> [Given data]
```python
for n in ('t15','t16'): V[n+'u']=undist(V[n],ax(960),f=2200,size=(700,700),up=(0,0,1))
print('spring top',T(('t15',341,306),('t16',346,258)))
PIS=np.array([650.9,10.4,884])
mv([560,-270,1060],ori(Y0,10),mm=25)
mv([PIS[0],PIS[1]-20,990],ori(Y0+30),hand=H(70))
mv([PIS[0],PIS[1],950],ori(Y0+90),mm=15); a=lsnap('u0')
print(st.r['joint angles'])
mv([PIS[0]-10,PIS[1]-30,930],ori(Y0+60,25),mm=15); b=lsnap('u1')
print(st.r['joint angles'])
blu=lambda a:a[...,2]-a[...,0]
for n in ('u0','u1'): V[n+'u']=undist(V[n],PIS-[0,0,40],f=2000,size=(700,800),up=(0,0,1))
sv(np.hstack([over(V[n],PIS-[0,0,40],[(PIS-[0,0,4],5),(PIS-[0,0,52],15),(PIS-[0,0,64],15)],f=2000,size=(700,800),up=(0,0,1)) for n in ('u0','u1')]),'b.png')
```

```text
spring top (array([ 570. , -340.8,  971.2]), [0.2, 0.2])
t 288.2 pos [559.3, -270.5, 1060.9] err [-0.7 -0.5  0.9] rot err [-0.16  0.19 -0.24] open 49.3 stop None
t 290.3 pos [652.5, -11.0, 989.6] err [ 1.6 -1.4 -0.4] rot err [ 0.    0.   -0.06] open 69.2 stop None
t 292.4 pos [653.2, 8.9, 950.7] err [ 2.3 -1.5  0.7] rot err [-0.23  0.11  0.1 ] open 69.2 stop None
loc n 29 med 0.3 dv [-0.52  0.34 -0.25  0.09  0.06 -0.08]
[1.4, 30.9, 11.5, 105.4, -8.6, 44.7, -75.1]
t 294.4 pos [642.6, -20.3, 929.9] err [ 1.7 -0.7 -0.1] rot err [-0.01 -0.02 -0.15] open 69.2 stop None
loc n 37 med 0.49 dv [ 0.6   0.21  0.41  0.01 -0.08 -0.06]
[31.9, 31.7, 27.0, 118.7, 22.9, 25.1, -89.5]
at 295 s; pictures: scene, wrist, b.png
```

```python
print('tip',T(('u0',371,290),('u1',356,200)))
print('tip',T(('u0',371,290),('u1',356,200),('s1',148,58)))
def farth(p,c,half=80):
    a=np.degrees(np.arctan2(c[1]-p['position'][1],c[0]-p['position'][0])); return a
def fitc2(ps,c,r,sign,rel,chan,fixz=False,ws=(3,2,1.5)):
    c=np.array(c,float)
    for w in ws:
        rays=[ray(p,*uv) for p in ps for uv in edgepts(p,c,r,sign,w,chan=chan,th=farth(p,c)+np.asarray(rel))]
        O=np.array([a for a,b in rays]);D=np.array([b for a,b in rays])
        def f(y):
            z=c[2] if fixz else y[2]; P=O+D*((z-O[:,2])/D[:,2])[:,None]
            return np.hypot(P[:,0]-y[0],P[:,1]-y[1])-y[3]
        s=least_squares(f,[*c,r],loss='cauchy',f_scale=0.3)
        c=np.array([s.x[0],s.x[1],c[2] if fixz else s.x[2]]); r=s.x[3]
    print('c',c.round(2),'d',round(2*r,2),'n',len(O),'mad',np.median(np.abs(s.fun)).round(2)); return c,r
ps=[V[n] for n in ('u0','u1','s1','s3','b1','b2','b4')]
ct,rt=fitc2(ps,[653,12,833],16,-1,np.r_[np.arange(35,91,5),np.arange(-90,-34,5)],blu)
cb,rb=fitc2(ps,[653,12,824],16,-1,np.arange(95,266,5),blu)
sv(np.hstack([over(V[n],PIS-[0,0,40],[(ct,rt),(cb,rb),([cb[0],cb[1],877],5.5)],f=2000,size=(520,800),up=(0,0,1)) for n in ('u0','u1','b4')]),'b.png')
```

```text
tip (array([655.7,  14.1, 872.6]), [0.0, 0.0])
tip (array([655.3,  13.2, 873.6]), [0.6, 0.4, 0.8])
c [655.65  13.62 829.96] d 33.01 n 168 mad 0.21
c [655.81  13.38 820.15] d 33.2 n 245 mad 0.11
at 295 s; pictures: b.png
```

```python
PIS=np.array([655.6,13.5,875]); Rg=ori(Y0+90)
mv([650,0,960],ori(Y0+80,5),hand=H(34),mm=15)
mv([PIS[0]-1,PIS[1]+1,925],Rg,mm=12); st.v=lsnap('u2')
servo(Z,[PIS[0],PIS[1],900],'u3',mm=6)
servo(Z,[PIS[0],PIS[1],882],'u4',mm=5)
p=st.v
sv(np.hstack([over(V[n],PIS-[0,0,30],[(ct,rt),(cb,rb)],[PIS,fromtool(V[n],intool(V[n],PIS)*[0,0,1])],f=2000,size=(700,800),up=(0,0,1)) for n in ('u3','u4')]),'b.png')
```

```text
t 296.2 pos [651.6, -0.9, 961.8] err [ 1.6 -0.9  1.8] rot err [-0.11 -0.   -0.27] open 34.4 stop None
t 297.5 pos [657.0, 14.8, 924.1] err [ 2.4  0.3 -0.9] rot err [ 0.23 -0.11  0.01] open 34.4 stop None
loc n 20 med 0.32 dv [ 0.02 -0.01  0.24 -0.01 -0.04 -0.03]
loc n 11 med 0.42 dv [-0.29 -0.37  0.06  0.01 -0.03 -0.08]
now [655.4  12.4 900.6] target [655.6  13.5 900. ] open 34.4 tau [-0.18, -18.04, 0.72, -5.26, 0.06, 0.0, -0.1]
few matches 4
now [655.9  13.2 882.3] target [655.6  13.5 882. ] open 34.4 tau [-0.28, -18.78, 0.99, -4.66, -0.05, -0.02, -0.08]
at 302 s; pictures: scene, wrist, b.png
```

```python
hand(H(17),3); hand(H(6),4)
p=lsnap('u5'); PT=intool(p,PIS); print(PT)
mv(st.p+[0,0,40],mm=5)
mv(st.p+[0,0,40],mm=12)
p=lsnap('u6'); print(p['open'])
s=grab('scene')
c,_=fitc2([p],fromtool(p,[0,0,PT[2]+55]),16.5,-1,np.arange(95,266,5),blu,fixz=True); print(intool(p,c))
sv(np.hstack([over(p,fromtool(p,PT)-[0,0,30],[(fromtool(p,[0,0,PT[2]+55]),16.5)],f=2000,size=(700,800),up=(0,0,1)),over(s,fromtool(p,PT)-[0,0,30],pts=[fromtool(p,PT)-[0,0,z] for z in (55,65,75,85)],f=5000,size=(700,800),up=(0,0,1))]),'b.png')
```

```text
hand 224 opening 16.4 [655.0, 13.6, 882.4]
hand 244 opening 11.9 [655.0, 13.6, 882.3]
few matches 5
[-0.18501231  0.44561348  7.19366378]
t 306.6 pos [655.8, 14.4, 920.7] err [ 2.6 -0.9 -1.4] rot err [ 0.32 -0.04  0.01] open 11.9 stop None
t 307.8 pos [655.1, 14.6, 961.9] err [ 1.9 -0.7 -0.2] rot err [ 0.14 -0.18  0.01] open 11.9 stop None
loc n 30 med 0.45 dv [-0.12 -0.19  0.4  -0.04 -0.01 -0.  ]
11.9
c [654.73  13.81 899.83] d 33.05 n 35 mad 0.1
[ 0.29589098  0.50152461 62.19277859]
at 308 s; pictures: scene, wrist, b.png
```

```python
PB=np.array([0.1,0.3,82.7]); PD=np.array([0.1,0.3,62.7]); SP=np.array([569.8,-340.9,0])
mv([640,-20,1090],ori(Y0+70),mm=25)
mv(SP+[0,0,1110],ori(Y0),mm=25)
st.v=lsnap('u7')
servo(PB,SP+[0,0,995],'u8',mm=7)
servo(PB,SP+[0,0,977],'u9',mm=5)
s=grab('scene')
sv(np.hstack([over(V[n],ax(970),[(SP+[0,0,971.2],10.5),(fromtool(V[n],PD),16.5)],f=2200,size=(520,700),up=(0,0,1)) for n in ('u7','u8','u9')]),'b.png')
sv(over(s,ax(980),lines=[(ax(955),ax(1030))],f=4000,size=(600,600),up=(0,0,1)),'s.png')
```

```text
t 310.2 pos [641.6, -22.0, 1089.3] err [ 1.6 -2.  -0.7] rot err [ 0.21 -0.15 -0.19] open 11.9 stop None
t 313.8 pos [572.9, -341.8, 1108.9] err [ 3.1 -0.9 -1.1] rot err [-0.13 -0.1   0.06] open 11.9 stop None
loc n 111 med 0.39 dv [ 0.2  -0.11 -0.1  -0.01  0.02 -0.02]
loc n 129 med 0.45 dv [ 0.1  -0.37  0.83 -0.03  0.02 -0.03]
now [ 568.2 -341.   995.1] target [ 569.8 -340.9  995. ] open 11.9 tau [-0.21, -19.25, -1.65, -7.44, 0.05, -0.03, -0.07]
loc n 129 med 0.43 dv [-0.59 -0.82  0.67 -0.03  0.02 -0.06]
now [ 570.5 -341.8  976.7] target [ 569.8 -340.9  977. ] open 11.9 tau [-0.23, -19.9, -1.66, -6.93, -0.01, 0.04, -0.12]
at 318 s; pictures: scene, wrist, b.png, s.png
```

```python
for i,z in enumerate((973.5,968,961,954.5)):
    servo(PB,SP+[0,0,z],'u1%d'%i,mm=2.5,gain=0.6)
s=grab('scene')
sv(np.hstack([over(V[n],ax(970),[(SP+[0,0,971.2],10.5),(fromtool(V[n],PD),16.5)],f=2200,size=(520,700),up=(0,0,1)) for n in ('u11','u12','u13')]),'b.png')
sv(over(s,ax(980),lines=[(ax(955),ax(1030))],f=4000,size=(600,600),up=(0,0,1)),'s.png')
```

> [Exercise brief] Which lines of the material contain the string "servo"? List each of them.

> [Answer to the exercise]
servo(Z,[PIS[0],PIS[1],900],'u3',mm=6)
servo(Z,[PIS[0],PIS[1],882],'u4',mm=5)
servo(PB,SP+[0,0,995],'u8',mm=7)
servo(PB,SP+[0,0,977],'u9',mm=5)
    servo(PB,SP+[0,0,z],'u1%d'%i,mm=2.5,gain=0.6)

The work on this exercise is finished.